The Copilot project of GitHub and OpenAI was launched in 2022 and since then millions of developers have relied on it for smarter autocomplete suggestions. General-purpose chatbots like OpenAI’s ChatGPT and Anthropic’s Claude are simultaneously also being used in simplifying coding tasks. Alphabet CEO Sundar Pichai claims that more than 25% of new code at Google is first generated by AI and thereafter refined by engineers. This means that AI is not just an add-on now, but it is already an important part of the workflow for many.

Startups like Zencoder, Cosine, Tessl and Poolside are also creating tools which are beyond just the basics. These next-gen assistants can prototype, test and debug entire programs. All these let developers to focus more on managing and reviewing code rather than creating it from scratch.

Poolside is a good example and it has already reached a $3 billion valuation without launching a product. Founder Eiso Kant believes that AI coding tools could be a major step toward AGI.

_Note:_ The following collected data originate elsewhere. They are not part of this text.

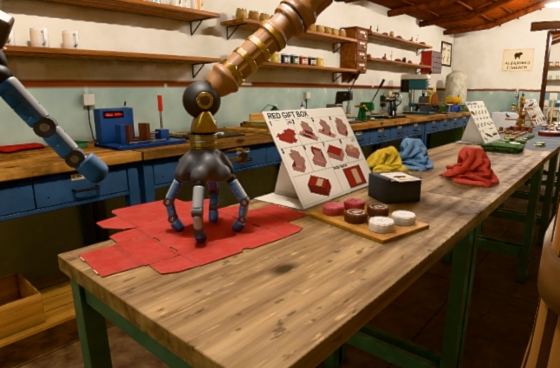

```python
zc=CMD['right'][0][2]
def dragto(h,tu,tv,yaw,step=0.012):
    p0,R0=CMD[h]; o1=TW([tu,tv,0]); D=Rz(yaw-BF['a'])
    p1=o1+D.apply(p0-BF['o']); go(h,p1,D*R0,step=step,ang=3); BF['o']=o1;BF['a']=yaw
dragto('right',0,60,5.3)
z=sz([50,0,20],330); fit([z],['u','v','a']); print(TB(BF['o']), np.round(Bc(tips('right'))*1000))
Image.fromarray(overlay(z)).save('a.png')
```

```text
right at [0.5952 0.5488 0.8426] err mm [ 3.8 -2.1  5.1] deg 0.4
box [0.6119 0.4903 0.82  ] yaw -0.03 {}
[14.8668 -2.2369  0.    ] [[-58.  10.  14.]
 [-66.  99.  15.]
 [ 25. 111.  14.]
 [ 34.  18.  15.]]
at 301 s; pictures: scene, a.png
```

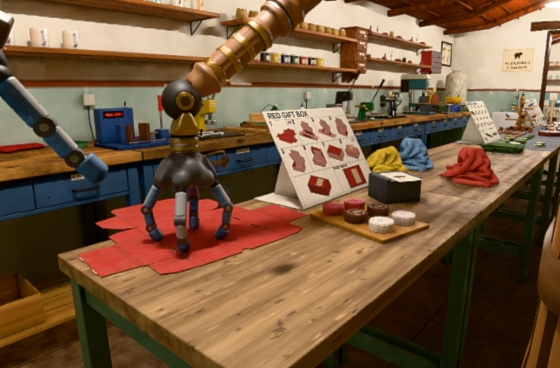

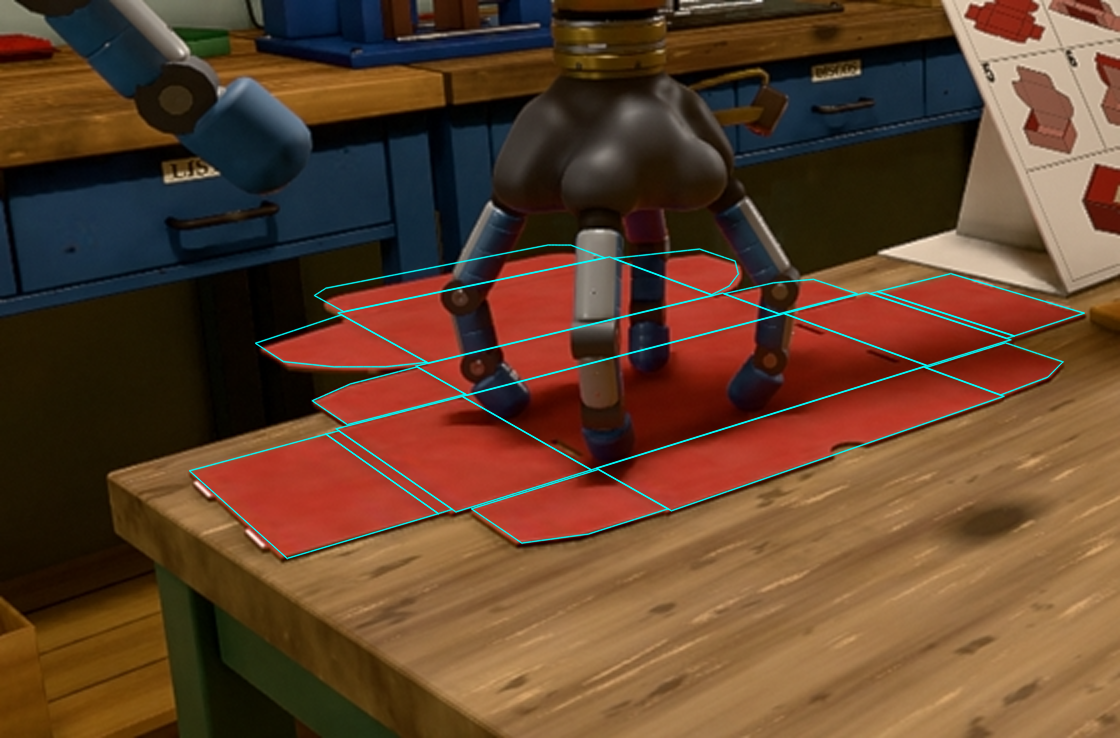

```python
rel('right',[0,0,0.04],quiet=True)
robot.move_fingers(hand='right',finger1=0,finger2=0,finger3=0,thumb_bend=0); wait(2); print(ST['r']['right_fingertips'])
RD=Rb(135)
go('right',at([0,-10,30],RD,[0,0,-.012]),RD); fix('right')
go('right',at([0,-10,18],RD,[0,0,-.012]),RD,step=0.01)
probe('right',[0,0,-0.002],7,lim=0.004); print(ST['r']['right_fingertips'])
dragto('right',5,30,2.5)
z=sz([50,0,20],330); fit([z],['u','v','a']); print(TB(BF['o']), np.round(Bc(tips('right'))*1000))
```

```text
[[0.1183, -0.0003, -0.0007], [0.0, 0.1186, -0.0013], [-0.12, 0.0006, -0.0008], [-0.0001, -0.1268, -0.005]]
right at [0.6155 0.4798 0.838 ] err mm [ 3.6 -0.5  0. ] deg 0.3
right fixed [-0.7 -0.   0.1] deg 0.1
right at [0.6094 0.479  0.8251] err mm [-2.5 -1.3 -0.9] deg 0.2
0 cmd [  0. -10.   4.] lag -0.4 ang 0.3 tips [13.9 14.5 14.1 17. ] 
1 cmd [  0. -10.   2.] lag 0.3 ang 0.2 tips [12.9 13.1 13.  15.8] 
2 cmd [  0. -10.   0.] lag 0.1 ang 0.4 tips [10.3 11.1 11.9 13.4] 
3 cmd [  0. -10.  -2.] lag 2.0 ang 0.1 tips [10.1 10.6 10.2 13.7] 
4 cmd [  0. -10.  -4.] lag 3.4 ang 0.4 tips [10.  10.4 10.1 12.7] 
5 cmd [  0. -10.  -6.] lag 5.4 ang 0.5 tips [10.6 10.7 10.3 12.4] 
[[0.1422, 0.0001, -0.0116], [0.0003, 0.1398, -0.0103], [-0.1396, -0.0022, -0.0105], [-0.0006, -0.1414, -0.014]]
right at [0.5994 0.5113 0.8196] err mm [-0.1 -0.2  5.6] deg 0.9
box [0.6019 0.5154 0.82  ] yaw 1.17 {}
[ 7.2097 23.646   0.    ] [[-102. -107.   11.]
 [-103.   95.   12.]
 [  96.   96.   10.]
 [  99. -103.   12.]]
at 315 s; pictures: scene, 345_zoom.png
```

However, building the tools is not just about training on massive datasets of existing code, but companies like Cosine and Poolside argue that understanding the way code is written is as important as the final product. Developers don’t just type lines of code, but they think through problems, reference documentation and debug. Capturing the process is what makes the tools more than glorified autocompletes.

Startups are employing unique methods as Zencoder has hired search engine experts to improve the context that their tools can analyze. Similarly, Cosine has been asking developers to document their coding process in detail like what files they opened, why they scrolled to certain sections and so on. The tools aim to replicate a logical journey of developers and not just the end result by mapping the steps.

Everyone is not convinced yet and critics like Merly CEO Justin Gottschlich argue that large language models (LLMs) are not suited for the logical precision coding demands. Merly trains its system on the underlying logic of programming and not with raw code.